While CSOs focus on the enabling environment for their participation in key policy streams, it is important to broaden this attention. While the embrace of partnerships continues, the UN Secretary-General’s June 2017 report, ‘Repositioning the United Nations development system to deliver on the 2030 Agenda: ensuring a better future for all’, (A/72/124) has put in motion the mandate from the Quadrennial Comprehensive Policy Review (QCPR) (A/RES/71/243) to “recalibrate and enhance other critical United Nations skill sets to match the needs of the 2030 Agenda,” and seeks “revamped capacities in partnerships and financing.”
Additionally, the UN Human Rights Council resolution establishing an Open-ended Intergovernmental Working Group on Transnational Corporations and other Business Enterprises with respect to Human Rights (OEIGWG), seeks “an international legally binding instrument to regulate, in international human rights law, the activities of transnational corporations and other business enterprises” (A/HRC/RES/26/9).
The UN General Assembly partnership resolution has been on the General Assembly’s agenda since 2000 and is the main intergovernmental framework in place to govern non-state partnerships and hold them to account. But it lacks robust reporting and implementation. Its latest iteration is ‘Towards global partnerships: a principle-based approach to enhanced cooperation between the United Nations and all relevant partners’ (A/RES/70/224). While it references for the first time the United Nations Guiding Principles on Business and Human Rights (UNGPs) adopted by the UN Human Rights Council, its main emphasis continues to be the UN Global Compact’s 10 principles, which pre-date and are inadequate for the comprehensive 2030 Agenda and the SDGs.
In December 2017 the UN General Assembly adopted decision A/72/427, in which member states decided to “defer, on an exceptional basis, the consideration of the item entitled ‘Towards global partnerships’ and to include it in the provisional agenda of its seventy-third session.”
-
What can civil society do to respond to these trends?
There are a number of ways to respond, starting with an analysis and understanding of the overall context within which partnerships are promoted – the inadequate financing of the UN and its mandates by the member states. Crucial for CSOs is to assess their own situation and actions and the extent to which organisations have become passive participants in processes that are very limited, if not counter-productive to the pursuit of human rights and to strengthening the normative ability of the UN.

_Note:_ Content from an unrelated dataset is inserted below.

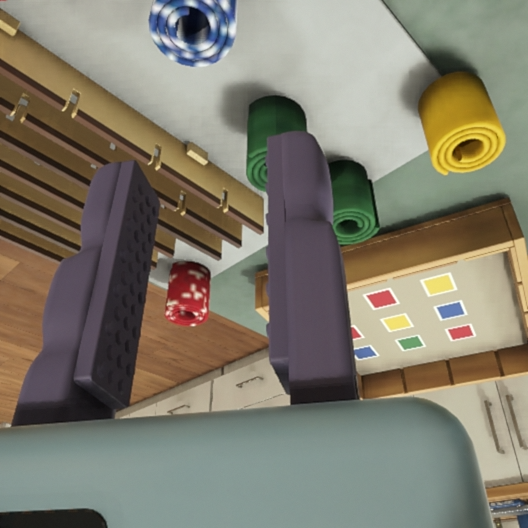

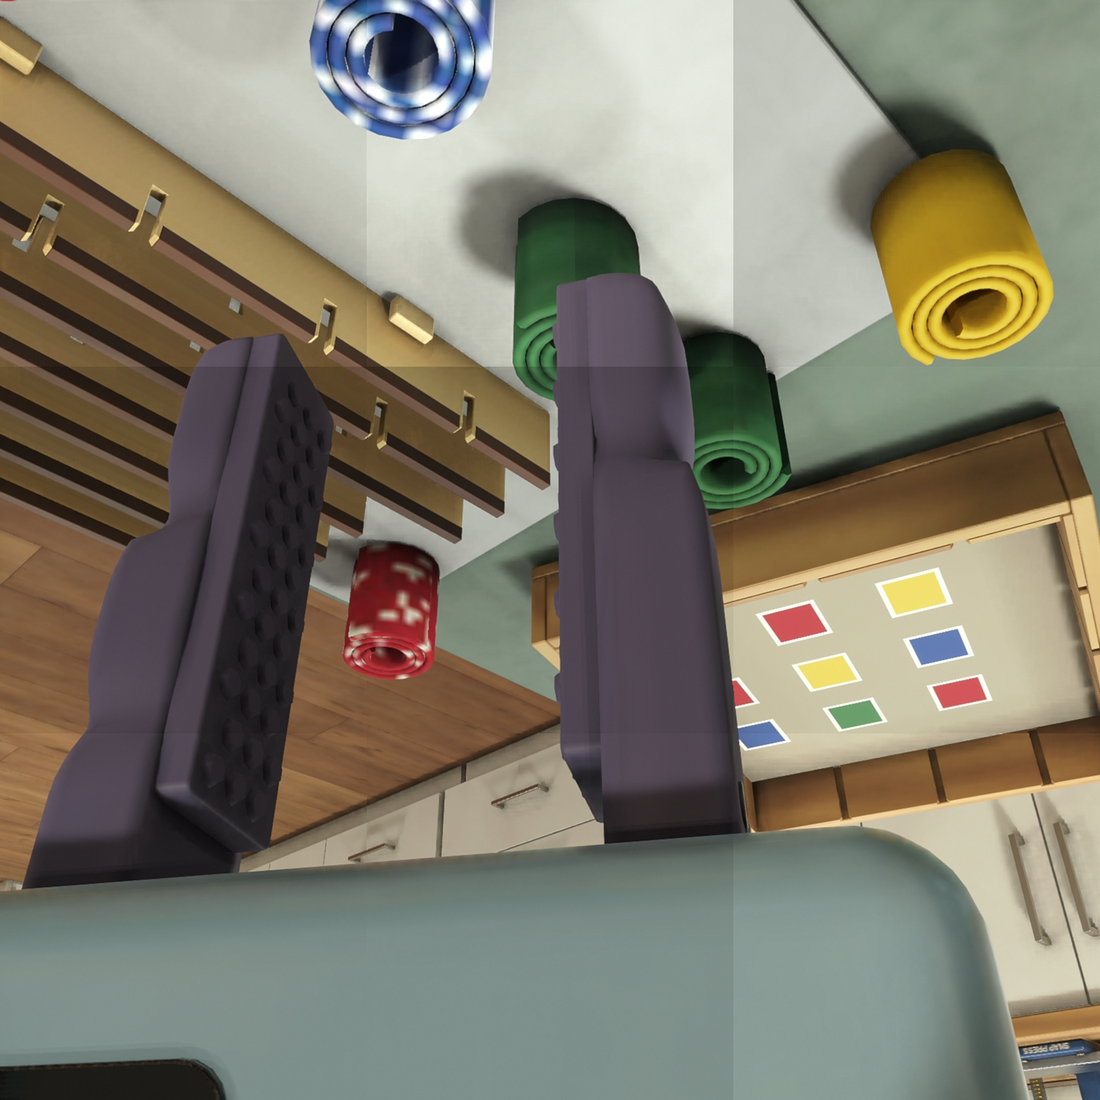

Another way to take action is to monitor these trends at the UN more broadly than in specific processes and siloes, and be more actively involved in the partnership resolution dynamics and the importance of championing the public interest. This will require strategic substance-led alliances, not ‘big tent’ groupings in which strategies based on substance tend to evaporate.
Additionally, it is important for civil society to undertake monitoring and to mobilise to prevent UN system activities, practices and appointments that undermine UN values-based mandates and that contradict the objectives of the 2030 Agenda.
Finally, civil society actors need to support each other to strengthen the independence of civil society monitoring, not only in developing countries but all countries. An independent civil society cannot rely only on financing through development assistance that focuses primarily on developing country policies and programmes.